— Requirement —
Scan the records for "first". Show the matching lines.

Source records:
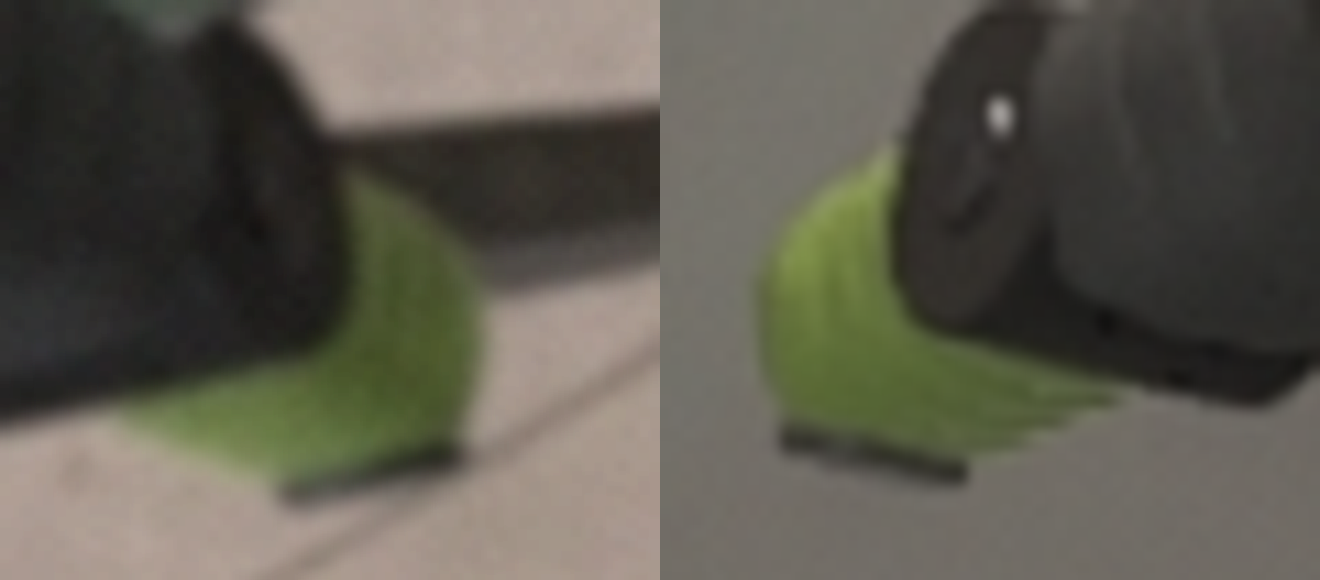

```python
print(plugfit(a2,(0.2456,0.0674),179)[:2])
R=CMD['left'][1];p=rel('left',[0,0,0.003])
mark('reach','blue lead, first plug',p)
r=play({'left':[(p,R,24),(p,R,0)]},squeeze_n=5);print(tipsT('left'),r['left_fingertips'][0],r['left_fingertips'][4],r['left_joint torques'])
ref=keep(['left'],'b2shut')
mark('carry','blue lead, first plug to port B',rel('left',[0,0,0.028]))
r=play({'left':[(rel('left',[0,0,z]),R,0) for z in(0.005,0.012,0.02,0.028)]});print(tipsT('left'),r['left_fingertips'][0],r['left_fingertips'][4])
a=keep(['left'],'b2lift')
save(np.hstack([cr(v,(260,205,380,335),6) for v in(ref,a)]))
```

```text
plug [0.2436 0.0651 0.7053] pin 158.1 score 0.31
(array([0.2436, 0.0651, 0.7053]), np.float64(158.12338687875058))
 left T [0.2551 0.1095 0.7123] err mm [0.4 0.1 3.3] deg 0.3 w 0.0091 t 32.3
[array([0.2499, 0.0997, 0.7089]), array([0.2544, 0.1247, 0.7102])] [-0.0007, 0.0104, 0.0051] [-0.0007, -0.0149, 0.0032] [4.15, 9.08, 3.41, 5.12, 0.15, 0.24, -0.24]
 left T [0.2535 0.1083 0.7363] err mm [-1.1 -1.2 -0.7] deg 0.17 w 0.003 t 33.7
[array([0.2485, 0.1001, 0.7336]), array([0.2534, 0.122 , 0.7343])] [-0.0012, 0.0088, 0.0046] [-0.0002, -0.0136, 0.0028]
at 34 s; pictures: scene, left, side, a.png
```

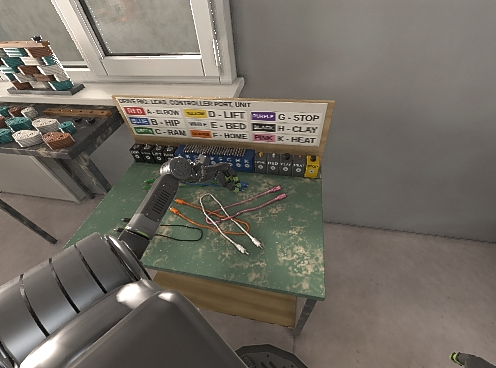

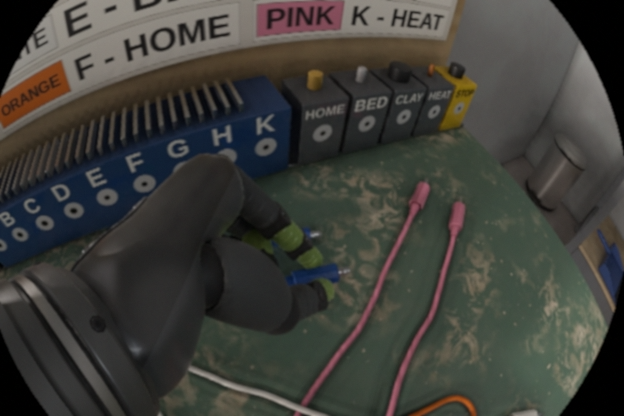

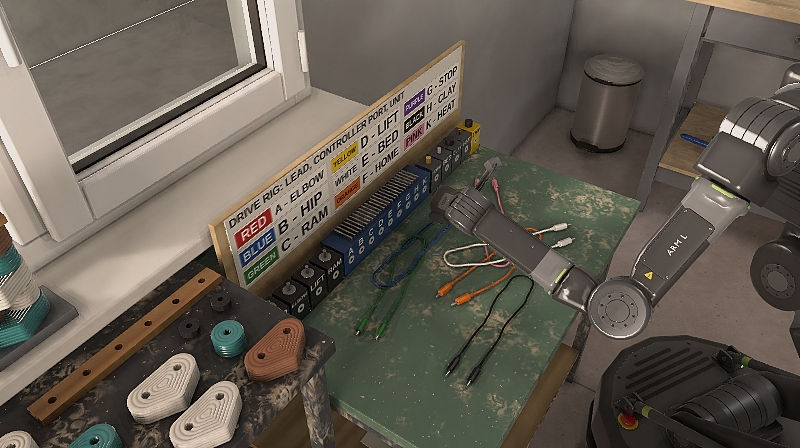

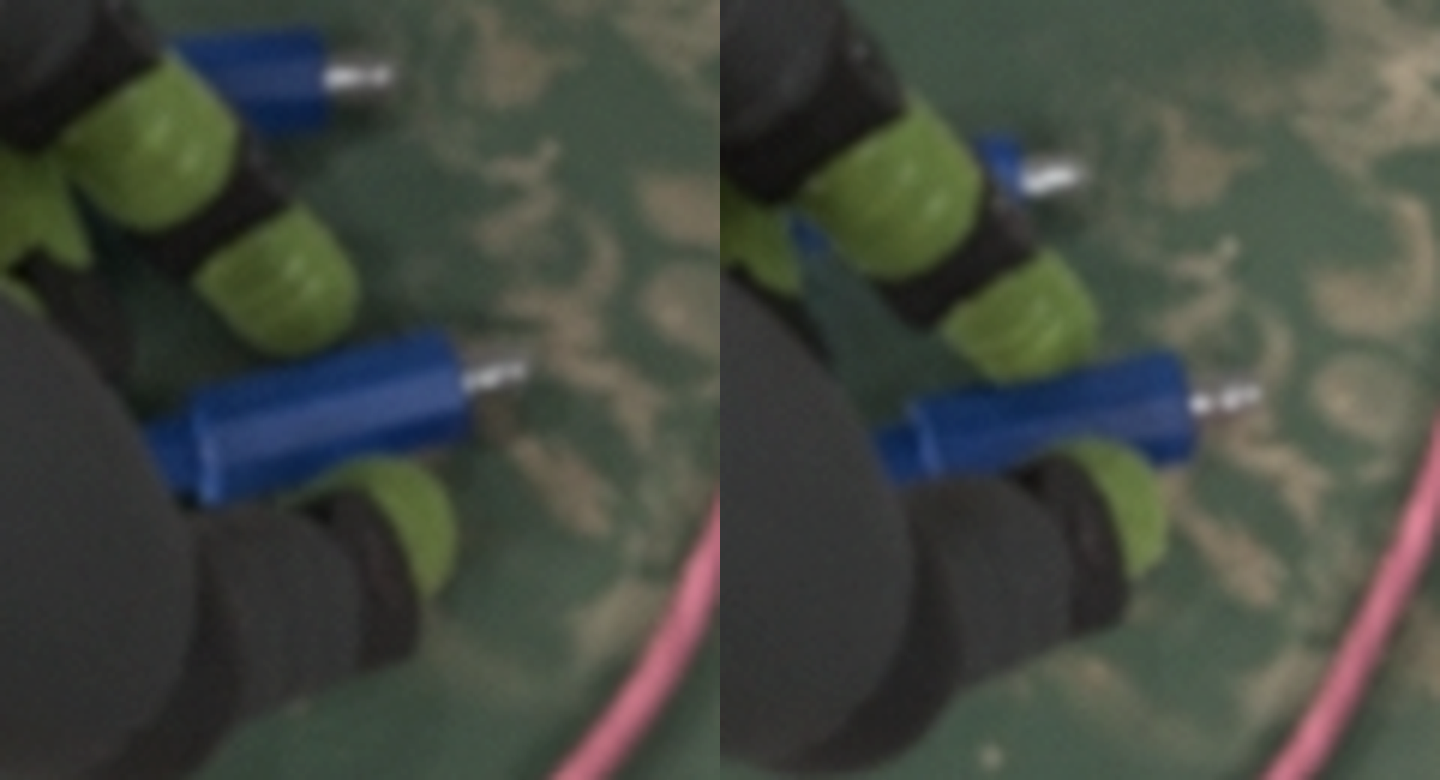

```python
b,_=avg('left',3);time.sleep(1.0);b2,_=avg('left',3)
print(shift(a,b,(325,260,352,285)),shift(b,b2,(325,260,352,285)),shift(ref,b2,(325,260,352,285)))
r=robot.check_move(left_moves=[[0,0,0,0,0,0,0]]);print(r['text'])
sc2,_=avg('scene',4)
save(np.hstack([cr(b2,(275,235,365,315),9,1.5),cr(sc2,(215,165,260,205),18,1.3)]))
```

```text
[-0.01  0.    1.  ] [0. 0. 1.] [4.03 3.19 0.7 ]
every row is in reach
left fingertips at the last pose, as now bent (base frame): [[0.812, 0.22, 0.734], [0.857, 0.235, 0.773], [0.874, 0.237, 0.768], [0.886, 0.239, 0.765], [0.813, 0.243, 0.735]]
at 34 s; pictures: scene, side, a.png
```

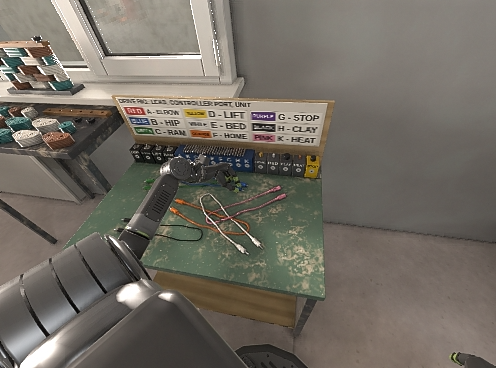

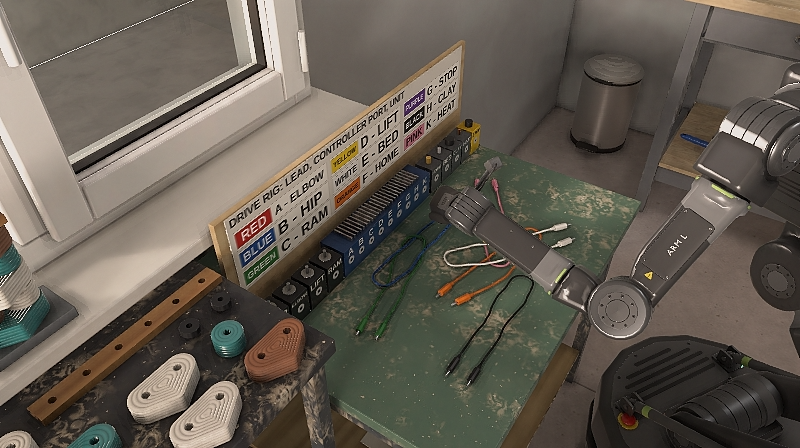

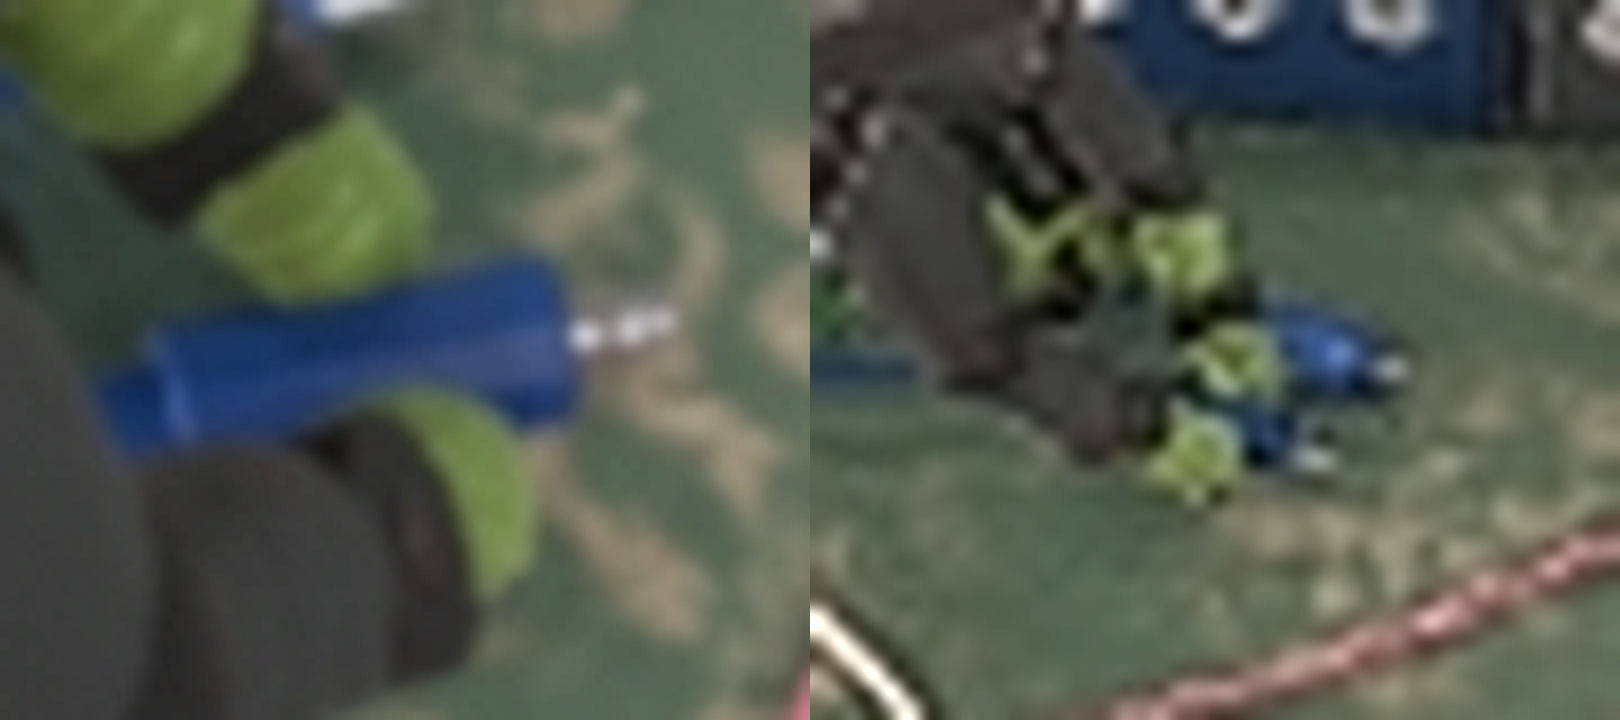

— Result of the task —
mark('reach','blue lead, first plug',p)
mark('carry','blue lead, first plug to port B',rel('left',[0,0,0.028]))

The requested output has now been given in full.